Braille's achievements include numerous firsts in the industry, among them: development of the first carbon fiber battery; first Lithium-Ion automotive original equipment starting battery; first carbon Li-Ion battery; first European Community RoHS environmentally approved automotive battery; first lithium battery to win a Formula 1 Championship; first lithium battery to win Daytona 500, NASCAR and Le Mans Championships, and; the first Lithium Iron Phosphate energy storage solution for the U.S. defense industry.

Disclaimer & Forward Looking Statement

Neither TSX Venture Exchange nor its Regulation Services Provider (as that term is defined in policies of the TSX Venture Exchange) accepts responsibility for the adequacy or accuracy of this release.

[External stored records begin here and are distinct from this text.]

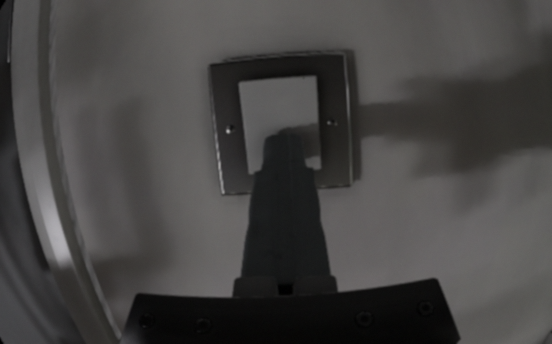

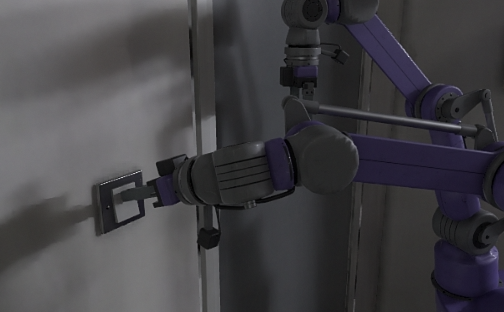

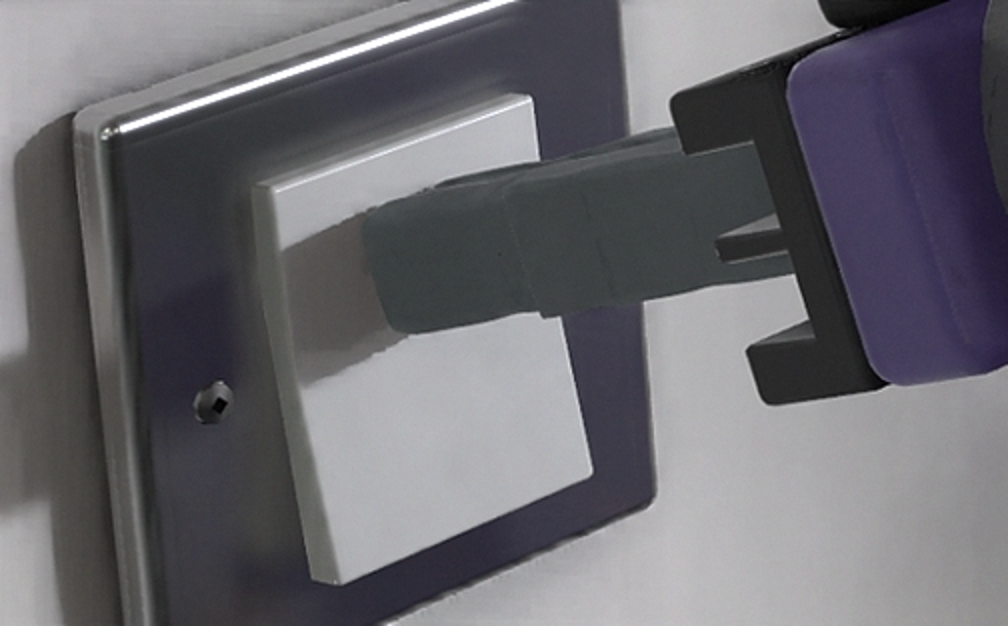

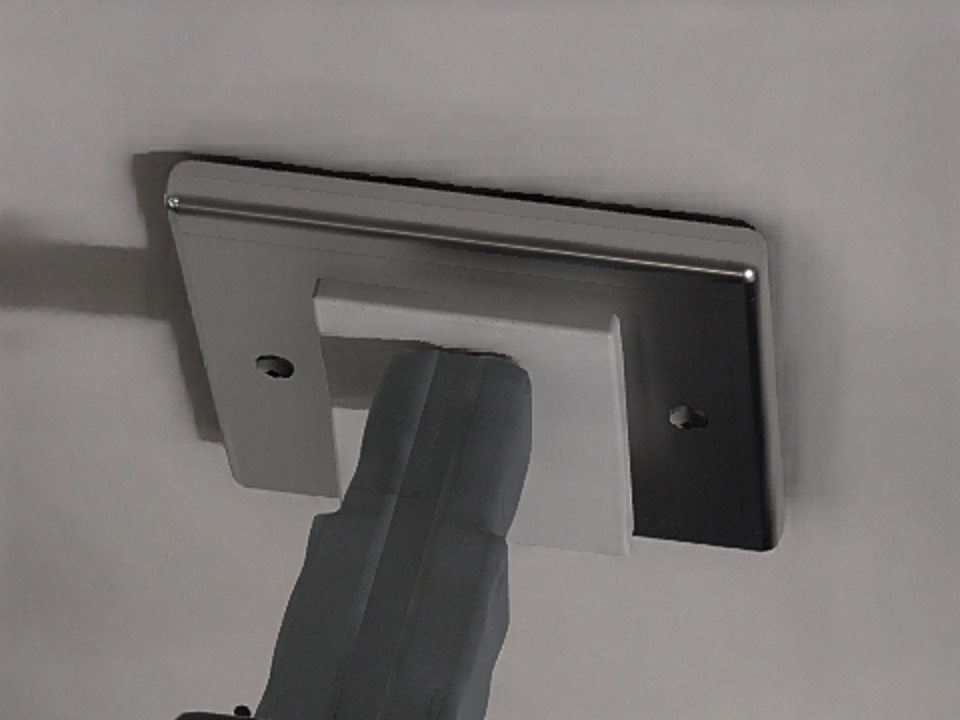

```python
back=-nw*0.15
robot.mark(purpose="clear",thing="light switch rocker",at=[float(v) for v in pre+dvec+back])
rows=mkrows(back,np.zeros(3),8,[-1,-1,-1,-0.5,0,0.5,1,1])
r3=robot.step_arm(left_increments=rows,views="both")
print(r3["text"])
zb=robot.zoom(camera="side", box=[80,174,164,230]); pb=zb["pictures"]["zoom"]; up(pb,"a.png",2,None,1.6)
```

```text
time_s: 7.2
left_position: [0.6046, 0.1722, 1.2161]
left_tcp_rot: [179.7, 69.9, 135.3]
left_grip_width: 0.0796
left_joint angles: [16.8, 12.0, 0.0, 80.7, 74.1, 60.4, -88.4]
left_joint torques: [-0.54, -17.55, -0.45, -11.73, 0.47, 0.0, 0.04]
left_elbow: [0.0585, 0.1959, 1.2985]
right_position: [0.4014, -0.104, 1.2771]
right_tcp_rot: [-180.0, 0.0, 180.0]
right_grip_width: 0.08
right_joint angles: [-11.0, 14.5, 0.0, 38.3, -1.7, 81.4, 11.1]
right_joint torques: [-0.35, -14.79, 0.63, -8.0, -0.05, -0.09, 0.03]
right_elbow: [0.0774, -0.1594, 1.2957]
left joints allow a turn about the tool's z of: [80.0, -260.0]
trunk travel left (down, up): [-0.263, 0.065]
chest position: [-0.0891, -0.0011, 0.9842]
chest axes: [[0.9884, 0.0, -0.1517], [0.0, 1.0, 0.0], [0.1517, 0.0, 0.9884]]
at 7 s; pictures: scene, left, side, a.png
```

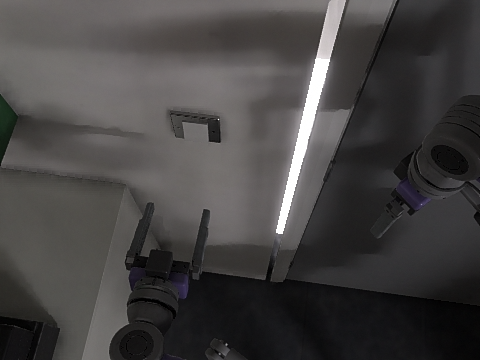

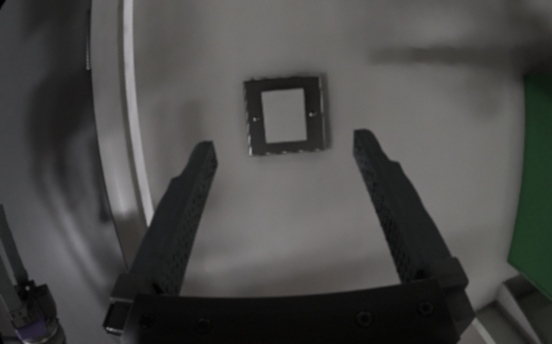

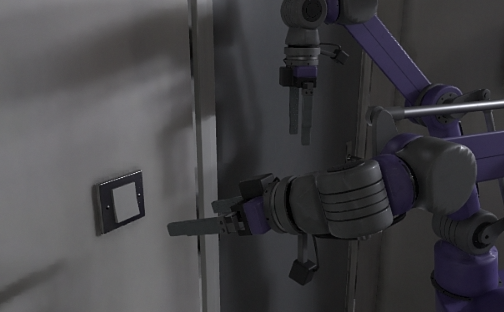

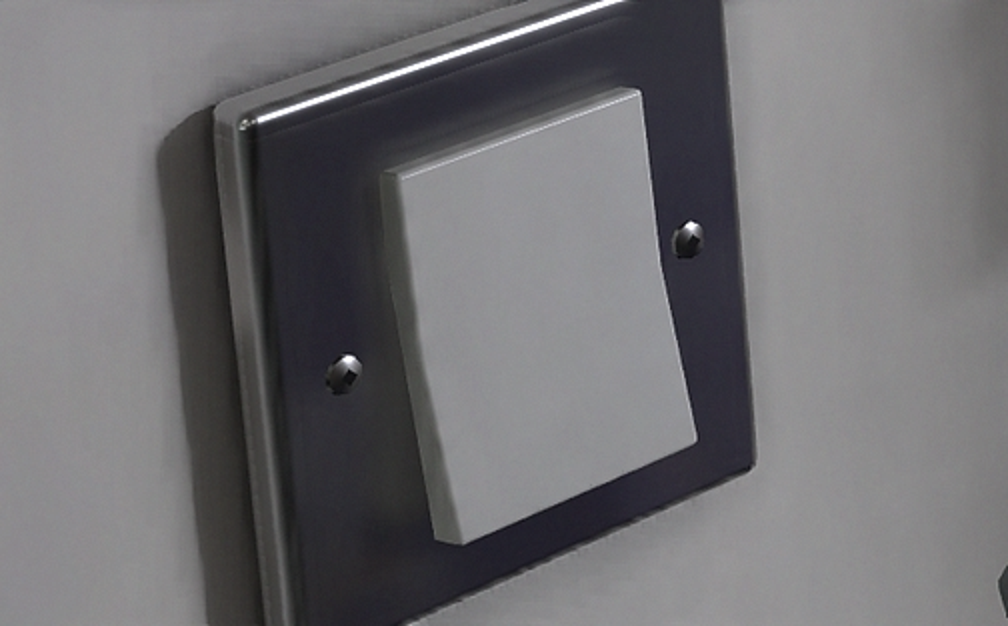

Certain information included in this press release is forward-looking and may involve risks and uncertainties. The results or events predicted in these statements may differ materially from actual results or events. Factors that might cause a difference include, but are not limited to, competitive developments, risks associated with Mincom's growth, the state of the financial markets, regulatory risks and other factors. Forward-looking statements included or incorporated by reference in this press release include statements with respect to proposed terms of the private placement transaction. There can be no assurance that any statements of forward-looking information contained in this release will prove to be accurate. Actual results and future events could differ materially from those anticipated in such statements. These and all subsequent written and oral statements containing forward-looking information are based on the estimates and opinions of management on the dates they are made and expressly qualified in their entirety by this notice. Unless otherwise required by applicable securities laws, Mincom disclaims any intention or obligation to update or revise any forward-looking statements, whether as a result of new information, future events or otherwise. Readers are cautioned not to place undue reliance on any statements of forward-looking information that speak only as of the date of this release. More detailed information about potential factors that could affect Mincom's financial and business results is included in public documents Mincom files from time to time with Canadian securities regulatory authorities and which are available at www.sedar.com.